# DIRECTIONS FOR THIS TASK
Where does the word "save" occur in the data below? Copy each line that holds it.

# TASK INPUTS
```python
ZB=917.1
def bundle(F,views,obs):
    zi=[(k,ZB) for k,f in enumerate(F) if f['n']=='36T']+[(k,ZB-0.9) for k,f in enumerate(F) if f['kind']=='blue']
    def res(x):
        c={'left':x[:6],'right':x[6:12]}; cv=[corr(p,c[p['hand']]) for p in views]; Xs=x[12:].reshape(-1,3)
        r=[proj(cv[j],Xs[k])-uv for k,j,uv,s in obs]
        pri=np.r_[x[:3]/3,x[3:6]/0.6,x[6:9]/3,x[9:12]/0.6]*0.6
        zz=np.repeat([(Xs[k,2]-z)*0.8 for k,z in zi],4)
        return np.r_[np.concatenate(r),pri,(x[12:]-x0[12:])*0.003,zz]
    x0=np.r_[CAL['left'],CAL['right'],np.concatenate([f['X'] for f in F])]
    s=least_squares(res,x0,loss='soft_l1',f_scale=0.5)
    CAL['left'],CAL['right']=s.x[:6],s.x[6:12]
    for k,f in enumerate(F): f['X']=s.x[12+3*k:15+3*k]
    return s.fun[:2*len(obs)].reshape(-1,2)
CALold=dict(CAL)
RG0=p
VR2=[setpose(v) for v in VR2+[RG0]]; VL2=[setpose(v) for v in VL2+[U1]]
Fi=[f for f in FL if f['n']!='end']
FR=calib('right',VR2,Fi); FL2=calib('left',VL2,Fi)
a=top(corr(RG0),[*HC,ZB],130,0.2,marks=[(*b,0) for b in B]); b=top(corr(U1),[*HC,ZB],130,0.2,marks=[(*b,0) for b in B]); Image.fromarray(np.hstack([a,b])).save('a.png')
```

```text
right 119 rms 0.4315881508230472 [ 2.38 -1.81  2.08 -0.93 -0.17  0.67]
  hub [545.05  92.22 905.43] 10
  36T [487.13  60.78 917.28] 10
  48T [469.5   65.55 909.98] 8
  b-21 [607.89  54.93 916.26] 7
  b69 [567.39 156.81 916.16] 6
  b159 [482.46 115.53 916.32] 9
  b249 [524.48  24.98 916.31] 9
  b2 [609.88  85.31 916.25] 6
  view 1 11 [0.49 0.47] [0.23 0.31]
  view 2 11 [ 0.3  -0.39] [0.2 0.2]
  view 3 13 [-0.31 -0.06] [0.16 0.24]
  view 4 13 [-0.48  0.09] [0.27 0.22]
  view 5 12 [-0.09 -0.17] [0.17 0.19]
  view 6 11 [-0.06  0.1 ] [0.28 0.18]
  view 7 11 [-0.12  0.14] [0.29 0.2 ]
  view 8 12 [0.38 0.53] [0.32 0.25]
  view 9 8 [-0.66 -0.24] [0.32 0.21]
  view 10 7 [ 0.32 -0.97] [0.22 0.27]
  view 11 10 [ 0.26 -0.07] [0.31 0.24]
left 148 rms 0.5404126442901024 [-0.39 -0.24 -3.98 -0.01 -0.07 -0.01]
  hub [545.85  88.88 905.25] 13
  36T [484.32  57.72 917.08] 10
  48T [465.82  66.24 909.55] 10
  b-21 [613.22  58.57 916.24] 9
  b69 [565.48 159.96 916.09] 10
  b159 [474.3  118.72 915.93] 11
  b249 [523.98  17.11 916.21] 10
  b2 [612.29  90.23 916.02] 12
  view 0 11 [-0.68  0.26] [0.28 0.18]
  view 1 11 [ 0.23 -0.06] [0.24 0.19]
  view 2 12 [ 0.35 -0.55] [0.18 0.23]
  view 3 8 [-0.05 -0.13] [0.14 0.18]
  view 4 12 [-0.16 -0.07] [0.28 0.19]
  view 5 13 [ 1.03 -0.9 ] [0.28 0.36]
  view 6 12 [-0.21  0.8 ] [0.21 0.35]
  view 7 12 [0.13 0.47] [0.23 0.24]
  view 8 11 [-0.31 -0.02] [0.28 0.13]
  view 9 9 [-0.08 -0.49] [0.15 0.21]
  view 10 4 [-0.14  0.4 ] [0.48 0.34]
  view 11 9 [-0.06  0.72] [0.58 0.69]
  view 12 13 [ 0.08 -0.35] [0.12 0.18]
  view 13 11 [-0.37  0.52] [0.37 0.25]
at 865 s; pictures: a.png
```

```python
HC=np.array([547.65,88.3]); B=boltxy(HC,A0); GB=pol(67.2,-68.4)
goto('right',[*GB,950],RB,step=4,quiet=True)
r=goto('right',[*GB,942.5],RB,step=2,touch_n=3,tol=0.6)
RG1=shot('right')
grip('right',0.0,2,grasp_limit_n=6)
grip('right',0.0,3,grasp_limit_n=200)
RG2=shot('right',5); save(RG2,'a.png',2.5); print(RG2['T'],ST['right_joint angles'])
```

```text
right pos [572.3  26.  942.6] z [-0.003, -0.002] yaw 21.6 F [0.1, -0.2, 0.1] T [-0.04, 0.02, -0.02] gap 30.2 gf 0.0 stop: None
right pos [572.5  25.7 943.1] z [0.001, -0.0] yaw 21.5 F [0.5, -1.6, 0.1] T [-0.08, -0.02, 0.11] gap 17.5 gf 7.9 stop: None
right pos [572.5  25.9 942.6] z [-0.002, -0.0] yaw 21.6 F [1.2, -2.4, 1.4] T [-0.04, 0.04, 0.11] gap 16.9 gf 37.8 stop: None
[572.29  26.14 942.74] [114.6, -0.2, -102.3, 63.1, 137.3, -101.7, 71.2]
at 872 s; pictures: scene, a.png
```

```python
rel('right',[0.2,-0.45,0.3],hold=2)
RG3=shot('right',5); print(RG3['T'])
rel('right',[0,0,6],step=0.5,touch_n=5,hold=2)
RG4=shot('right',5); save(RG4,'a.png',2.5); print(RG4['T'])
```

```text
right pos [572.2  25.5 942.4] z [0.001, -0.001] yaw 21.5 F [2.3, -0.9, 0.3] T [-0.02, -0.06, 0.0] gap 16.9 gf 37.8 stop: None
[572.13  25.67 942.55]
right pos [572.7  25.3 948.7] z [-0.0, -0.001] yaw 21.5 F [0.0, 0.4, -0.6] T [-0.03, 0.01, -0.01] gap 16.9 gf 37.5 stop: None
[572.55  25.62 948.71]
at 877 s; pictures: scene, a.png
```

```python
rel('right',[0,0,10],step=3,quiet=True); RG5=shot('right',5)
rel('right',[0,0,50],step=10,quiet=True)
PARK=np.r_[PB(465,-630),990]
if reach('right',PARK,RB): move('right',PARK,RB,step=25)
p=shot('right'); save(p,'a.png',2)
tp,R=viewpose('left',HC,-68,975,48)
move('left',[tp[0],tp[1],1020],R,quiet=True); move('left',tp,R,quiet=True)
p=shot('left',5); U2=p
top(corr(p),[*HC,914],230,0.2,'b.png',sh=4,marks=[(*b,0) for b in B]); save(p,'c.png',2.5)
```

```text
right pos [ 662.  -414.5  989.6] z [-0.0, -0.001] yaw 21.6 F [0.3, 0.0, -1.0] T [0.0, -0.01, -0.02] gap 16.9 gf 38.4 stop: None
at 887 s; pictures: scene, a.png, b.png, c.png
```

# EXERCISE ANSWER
a=top(corr(RG0),[*HC,ZB],130,0.2,marks=[(*b,0) for b in B]); b=top(corr(U1),[*HC,ZB],130,0.2,marks=[(*b,0) for b in B]); Image.fromarray(np.hstack([a,b])).save('a.png')
RG2=shot('right',5); save(RG2,'a.png',2.5); print(RG2['T'],ST['right_joint angles'])
RG4=shot('right',5); save(RG4,'a.png',2.5); print(RG4['T'])
p=shot('right'); save(p,'a.png',2)
top(corr(p),[*HC,914],230,0.2,'b.png',sh=4,marks=[(*b,0) for b in B]); save(p,'c.png',2.5)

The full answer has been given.